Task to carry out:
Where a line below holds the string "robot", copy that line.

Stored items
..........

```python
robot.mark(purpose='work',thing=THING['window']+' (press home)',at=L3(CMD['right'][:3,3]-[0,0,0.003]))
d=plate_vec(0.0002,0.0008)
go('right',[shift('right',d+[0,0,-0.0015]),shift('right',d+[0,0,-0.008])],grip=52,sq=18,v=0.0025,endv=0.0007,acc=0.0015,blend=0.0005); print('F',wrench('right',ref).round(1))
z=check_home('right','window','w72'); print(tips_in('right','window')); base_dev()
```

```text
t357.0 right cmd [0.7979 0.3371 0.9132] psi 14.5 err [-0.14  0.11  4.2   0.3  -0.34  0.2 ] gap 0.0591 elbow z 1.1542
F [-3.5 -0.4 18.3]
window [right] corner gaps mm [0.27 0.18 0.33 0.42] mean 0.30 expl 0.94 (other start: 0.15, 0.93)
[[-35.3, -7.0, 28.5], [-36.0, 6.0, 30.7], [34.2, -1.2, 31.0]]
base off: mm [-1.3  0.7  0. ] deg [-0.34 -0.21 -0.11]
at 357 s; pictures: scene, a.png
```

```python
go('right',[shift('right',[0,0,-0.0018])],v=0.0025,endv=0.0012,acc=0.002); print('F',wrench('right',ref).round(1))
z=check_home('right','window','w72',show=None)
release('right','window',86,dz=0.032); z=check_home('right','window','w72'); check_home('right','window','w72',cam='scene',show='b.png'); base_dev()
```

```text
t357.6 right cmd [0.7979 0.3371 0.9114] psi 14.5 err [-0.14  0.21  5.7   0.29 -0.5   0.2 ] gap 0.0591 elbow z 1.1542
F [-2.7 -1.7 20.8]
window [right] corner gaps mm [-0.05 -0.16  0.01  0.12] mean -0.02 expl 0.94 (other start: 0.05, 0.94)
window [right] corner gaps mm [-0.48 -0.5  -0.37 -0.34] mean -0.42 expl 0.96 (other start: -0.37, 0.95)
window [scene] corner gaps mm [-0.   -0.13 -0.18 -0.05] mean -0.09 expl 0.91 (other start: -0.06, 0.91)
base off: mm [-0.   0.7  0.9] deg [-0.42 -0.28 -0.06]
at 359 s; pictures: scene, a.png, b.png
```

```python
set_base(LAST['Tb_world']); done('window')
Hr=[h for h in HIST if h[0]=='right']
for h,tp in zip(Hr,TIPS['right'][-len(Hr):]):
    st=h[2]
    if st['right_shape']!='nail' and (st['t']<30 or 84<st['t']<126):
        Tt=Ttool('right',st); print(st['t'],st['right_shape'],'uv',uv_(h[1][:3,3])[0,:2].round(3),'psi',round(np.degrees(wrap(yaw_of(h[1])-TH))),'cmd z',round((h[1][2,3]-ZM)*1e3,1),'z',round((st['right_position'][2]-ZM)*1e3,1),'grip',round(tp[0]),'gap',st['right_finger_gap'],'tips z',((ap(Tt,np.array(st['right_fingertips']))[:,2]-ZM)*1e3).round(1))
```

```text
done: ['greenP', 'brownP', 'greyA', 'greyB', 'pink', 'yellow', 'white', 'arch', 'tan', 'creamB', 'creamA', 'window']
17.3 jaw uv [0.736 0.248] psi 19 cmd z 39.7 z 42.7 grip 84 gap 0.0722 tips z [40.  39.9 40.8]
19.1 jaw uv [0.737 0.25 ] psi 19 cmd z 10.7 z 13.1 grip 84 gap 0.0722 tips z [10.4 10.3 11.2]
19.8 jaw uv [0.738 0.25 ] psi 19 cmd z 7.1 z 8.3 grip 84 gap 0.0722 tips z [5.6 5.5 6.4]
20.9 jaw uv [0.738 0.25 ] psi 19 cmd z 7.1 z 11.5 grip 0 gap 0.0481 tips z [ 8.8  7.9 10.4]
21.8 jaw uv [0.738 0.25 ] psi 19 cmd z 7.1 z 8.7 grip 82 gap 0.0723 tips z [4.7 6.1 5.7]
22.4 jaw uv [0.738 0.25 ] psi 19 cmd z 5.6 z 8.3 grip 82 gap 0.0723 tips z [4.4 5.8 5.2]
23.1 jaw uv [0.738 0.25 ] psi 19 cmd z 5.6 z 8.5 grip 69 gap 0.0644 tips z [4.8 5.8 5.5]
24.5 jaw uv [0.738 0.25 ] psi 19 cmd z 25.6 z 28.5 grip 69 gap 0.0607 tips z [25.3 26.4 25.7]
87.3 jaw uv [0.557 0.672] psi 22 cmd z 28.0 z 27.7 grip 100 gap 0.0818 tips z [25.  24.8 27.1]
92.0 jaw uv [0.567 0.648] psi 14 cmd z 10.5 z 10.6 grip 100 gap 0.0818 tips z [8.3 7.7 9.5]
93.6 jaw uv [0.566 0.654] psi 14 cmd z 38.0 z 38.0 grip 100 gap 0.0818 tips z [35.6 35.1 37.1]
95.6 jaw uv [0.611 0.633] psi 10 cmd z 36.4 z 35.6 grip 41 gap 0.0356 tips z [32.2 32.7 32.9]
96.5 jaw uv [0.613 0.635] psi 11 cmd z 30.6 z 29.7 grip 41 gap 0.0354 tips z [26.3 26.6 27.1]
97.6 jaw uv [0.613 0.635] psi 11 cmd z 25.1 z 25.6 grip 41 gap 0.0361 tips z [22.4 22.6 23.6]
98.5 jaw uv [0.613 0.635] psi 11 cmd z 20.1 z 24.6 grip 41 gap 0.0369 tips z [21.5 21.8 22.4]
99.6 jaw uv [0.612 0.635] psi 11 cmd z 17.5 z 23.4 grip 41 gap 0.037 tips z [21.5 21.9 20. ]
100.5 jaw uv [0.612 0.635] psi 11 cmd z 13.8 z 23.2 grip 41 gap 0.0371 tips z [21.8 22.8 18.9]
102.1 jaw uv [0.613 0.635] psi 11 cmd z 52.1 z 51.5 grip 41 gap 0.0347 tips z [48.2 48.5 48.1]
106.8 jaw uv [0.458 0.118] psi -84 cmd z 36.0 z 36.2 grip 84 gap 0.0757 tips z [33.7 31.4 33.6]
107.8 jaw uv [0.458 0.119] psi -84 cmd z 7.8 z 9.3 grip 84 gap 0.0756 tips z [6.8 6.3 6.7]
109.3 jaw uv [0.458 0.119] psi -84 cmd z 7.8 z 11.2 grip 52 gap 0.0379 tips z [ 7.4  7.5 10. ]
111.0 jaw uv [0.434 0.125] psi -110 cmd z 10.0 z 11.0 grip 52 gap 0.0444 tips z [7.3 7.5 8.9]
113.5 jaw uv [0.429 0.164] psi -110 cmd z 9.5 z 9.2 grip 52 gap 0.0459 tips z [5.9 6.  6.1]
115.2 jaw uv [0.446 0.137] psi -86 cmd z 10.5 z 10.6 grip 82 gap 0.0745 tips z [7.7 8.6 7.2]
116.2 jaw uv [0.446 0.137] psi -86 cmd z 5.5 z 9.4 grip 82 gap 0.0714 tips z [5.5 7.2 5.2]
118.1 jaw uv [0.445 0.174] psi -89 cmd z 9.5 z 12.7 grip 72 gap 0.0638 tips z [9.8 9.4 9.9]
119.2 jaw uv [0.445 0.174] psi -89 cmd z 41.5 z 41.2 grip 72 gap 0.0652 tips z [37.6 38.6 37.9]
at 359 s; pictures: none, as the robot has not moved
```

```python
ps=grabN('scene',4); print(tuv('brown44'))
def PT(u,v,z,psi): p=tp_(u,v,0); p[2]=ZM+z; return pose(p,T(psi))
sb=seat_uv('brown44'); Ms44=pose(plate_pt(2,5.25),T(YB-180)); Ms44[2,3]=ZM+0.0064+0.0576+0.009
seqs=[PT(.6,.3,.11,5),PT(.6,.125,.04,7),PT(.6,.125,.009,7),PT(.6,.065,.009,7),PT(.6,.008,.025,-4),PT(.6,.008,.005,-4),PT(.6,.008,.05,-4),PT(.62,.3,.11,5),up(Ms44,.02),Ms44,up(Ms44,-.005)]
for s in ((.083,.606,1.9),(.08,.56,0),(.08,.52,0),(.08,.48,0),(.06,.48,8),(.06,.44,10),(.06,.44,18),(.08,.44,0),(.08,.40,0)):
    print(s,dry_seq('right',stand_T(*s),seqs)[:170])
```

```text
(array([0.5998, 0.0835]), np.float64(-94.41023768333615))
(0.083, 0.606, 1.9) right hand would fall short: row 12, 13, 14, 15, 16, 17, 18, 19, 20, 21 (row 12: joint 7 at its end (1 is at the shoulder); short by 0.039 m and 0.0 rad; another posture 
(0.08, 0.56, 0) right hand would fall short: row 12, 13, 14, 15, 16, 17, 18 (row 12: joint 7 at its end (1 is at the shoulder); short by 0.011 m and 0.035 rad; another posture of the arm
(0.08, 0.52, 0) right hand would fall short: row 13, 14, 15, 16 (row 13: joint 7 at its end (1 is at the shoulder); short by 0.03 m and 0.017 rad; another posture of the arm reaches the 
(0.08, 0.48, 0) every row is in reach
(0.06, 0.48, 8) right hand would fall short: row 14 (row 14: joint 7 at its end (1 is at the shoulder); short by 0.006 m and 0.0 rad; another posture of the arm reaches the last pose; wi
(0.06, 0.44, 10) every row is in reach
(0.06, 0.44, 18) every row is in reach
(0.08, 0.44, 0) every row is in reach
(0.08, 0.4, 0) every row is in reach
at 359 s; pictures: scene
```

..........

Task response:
robot.mark(purpose='work',thing=THING['window']+' (press home)',at=L3(CMD['right'][:3,3]-[0,0,0.003]))
at 359 s; pictures: none, as the robot has not moved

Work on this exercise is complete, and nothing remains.